Desde las 7, Armando interrumpe su descanso tres o cuatro noches a la semana. Hay que cumplir con los turnos y asegurarse que el agua fluya. Por suerte acá, en Las Catitas, la inseguridad no es un problema. “Acá tenimos una zona buena, ¡que si no…! Yo le digo una cosa: Yo dejo la moto acá, con la llave puesta y me voy hasta la ruta. Voy y vengo. De los años que estoy, nunca me han tocao nada. Una güelta me dijo una señora por qué dejaba la moto con la llave: ‘Si se la quieren llevar que se la lleven, pero así no le rompen nada’, le dije. Juera que estuviéramos en otra zona vaya y pase pero acá, gracias a Dios, no pasa nada”.


La moto le permite moverse con rapidez y sin demasiado esfuerzo, pero también implica algunos riesgos. “Me caí tres veces en la moto. Tres golpes llevo… y ni raspones me hi hecho. Hi tenido suerte”.


41 años entre hijuelas


A Luis Masuzzo (63) le queda poco para jubilarse. Lleva 41 años “entregando el agua”. Hoy atiende el caudaloso canal Chimbas, que atraviesa Rodríguez Peña, Barriales, Palmira y llega a Chapanay, regando cerca de 3.500 hectáreas.
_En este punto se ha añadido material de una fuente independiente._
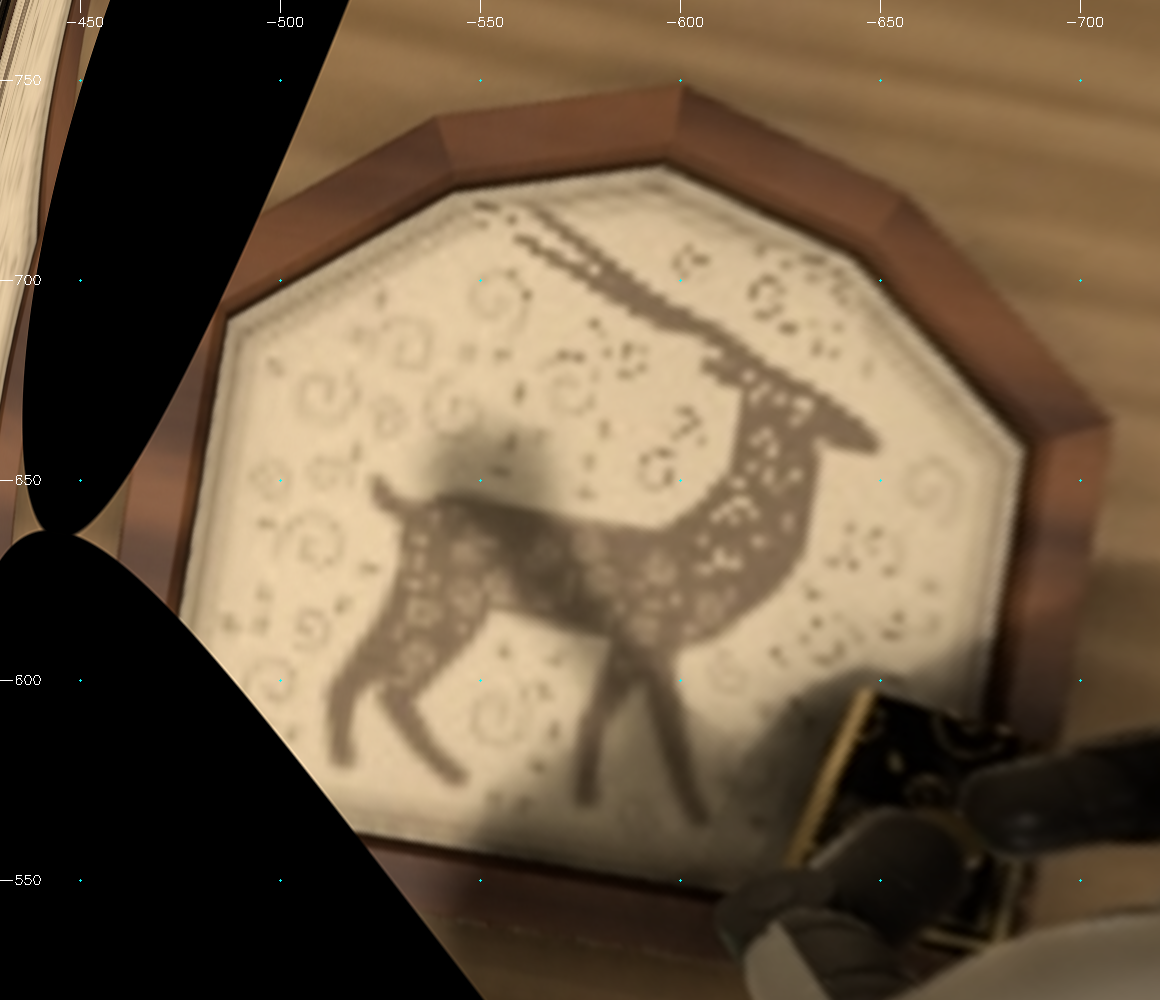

Pero empezó teniendo apenas una hijuela, cuando tenía 21. “Mi padre, Carlos, fue el primer repartidor y después fue inspector del canal y no podía cumplir esa doble función. Entonces entré yo y en esa hijuela estuve 25 años. Después el tomero del Chimbas, que estaba viejo, se jubiló y me dijeron a mí si podía atender el canal”.


Tiene tres hijos y Ramón, el más grande, ya trabaja de tomero. La tradición parece estar asegurada porque uno de sus nietos, que todavía está en la escuela primaria, asegura que seguirá los pasos de su abuelo.
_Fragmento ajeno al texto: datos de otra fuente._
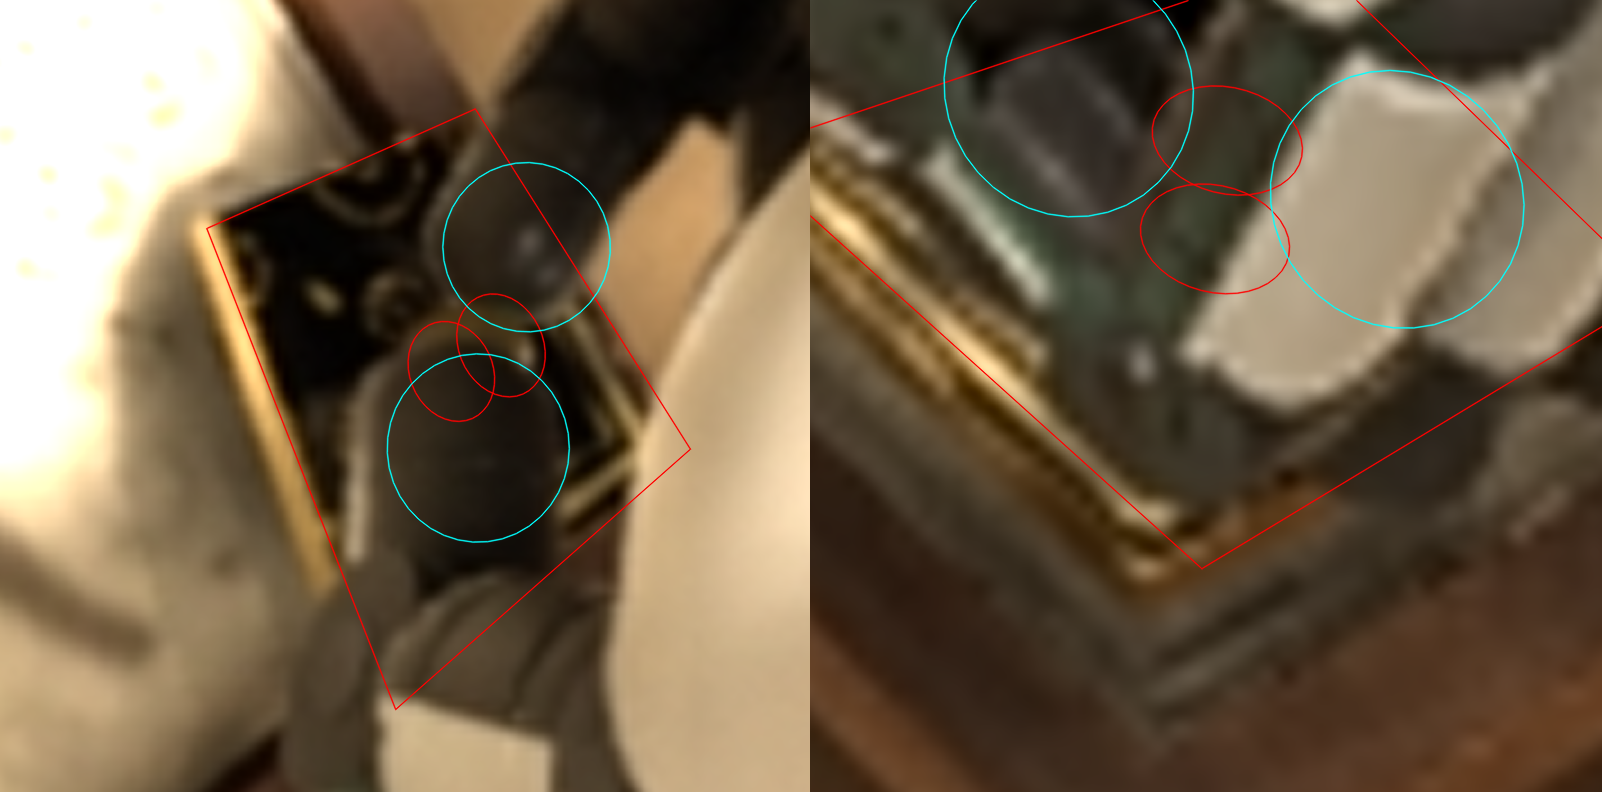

Dice que el trabajo de tomero no le da tiempo para hacer otra cosa. Hay que salir a la hora que sea “y no se puede tener otra ocupación. El repartidor de hijuelas capaz que pueda, pero en el Chimbas es imposible”. Sostiene que el problema es “cuando falta el agua o cuando viene de más”, entonces hay que salir a regular el caudal de inmediato. Si falta, los regantes se quejan. Si sobra, también.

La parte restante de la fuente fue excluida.